Do you ever feel like letters are a lost art? Personally, with text messages and e-mails I don’t write many snail-mail letters, but I do still write God letters. The best part— he doesn’t even require postage. No, I don’t put my address at the top, nor do I put God’s. Although “1 Kingdom Way, Heaven” might work nicely.

I do put a salutation. It’s usually something like: “Dear Heavenly Father.” I also include the date, and the first line is oftentimes: “I come to you in the name of your Amazing Son, Jesus Christ.” The Bible says in John 14:13: “And whatsoever ye shall ask in my name, that will I do, that the Father may be glorified in the Son.”

I try to employ what I call the Sandwich Method, which is to start and end your prayer with praise and thanksgiving, sandwiching your problems in between. Think about how thick the bun usually is compared to the meat. If you have a lot of problems you need to have twice as much praise.

No, I didn’t come up with this idea, but it is brilliant. Not only because God loves praise, but because when you start praising God your problems start to shrink. After shrinkage, you’ll often find the leftovers to be what is really bothering you.

Obviously, in times of great grief, people have a harder time praising God. Some people even blame God for their problems, because they believe that God allowed the problem to happen to them. It’s not true. God is only good. The bad in your life comes from the devil. James 1:17 says: “Every good gift and every perfect gift is from above, and cometh down from the Father of lights, with whom is no variableness, neither shadow of turning.” I realize this might be a new thought for some of you, but it’s true. God loves you very much. God is good!

Your “Letter to God” can be as short as a few sentences or multiple pages long. I have had some letters to God take hours to write. What you will find is that once you start to open up your heart to God, solutions to your problems—maybe even ones you weren’t praying about—appear on the page. You will develop a love for God you didn’t know possible. I highly recommend writing “letters to God.”


No, you don’t need a shovel to dig for revelations, but what you unearth is more precious than silver and gold. Do you believe the answer to every problem you have is in the word of God? A few years ago, I would have been skeptical. I’d read the word and literally fall asleep. I had trouble gleaming anything of value.

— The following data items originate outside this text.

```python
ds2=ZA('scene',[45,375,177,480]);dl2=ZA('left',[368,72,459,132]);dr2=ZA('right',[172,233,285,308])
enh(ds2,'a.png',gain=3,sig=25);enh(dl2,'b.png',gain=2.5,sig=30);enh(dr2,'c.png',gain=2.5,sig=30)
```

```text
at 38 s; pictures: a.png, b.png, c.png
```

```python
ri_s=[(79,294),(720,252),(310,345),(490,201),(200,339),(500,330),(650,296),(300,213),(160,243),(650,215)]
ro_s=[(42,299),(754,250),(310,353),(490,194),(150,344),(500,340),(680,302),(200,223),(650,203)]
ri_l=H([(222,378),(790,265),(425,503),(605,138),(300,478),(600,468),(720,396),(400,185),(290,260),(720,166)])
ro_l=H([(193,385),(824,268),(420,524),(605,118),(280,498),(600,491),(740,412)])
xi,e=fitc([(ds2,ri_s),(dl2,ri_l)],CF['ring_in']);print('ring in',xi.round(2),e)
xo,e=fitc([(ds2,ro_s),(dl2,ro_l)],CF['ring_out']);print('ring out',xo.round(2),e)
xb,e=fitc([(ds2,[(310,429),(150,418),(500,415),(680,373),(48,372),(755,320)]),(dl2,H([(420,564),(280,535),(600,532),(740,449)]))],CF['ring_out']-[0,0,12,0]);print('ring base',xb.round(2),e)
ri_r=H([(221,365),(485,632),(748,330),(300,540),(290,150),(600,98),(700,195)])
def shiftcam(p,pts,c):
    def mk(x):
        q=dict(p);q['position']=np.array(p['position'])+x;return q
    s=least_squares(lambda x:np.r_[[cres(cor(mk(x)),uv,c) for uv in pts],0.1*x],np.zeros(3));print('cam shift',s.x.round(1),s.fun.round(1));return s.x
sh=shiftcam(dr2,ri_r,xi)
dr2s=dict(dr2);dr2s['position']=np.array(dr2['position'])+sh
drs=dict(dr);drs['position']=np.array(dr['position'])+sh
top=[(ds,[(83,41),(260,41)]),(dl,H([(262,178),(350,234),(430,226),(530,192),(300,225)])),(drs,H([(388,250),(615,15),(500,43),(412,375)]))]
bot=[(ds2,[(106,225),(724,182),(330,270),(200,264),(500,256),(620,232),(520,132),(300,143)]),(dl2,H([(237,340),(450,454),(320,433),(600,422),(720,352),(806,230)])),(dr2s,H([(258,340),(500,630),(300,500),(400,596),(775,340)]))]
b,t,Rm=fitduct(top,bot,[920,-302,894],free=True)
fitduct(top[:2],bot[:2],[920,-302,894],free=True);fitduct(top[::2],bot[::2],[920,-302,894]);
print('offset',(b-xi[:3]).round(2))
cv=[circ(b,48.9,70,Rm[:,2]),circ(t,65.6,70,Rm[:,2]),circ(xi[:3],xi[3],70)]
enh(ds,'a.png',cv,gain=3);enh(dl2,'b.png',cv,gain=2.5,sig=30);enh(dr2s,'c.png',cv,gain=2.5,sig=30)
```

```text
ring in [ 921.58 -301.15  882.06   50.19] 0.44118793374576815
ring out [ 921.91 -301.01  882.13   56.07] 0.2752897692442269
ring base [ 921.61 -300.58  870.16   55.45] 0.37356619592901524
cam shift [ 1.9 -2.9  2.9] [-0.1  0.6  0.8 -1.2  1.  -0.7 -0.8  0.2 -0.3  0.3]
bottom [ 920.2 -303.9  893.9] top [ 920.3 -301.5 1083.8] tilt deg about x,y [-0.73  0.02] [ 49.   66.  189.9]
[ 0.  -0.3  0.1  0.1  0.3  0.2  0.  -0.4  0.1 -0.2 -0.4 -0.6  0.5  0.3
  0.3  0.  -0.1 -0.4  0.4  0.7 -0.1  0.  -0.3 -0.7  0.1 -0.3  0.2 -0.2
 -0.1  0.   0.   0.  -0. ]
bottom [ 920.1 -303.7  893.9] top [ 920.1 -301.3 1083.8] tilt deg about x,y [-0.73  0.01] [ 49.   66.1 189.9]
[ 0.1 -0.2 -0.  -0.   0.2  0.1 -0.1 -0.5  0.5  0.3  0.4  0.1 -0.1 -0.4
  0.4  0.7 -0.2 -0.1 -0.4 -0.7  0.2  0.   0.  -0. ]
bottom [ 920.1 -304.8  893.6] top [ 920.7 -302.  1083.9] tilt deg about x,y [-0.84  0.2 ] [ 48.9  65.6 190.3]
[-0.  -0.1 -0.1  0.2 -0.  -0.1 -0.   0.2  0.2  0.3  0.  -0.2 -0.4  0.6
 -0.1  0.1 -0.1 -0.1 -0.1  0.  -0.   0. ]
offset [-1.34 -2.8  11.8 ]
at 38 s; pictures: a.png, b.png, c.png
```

What I learned is the Bible has to be understood spiritually. 1 Corinthians 2:14 says: “But the natural man receiveth not the things of the Spirit of God: for they are foolishness unto him: neither can he know them, because they are spiritually discerned.” Like the natural man—or woman—I did not understand.

I grew up in church. I knew all the Bible stories, but I still didn’t understand the Bible. When I read it, it just felt dead, the words had no real meaning for me. On June 15, 2012, everything changed. I accepted the free gift Christ had for me—salvation.

Of course, understanding the word after this didn’t happen right away. For several years dust continued to settle on my Bible. Prompted by a minister, I began studying my Bible daily. I found the more I dug into the word, the more alive the word became. I may miss a few days here and there, but daily Bible study is a priority in my life. Often I will read one verse, and write fifteen pages of revelation, things that have absolutely nothing to do with that particular verse.

I use a separate journal for digging in the word. (I use separate journals for all three types of divinely guided journaling.)  I feel God working in my life, changing me, as I dig in the word. My internal weaknesses have become so clear. The Bible speaks about the potter and the wheel. Ever since I started digging into the word of God I can see God molding me into something amazing. The negative is being slowly taken away, and His love fills me. I am beginning to really let go of my past, little-by-little. I’m definitely not perfect, but every day I see things in a new light. Often now when I have a problem, a verse pops in my head that relates or even answers my question. Revelations from the word are powerful!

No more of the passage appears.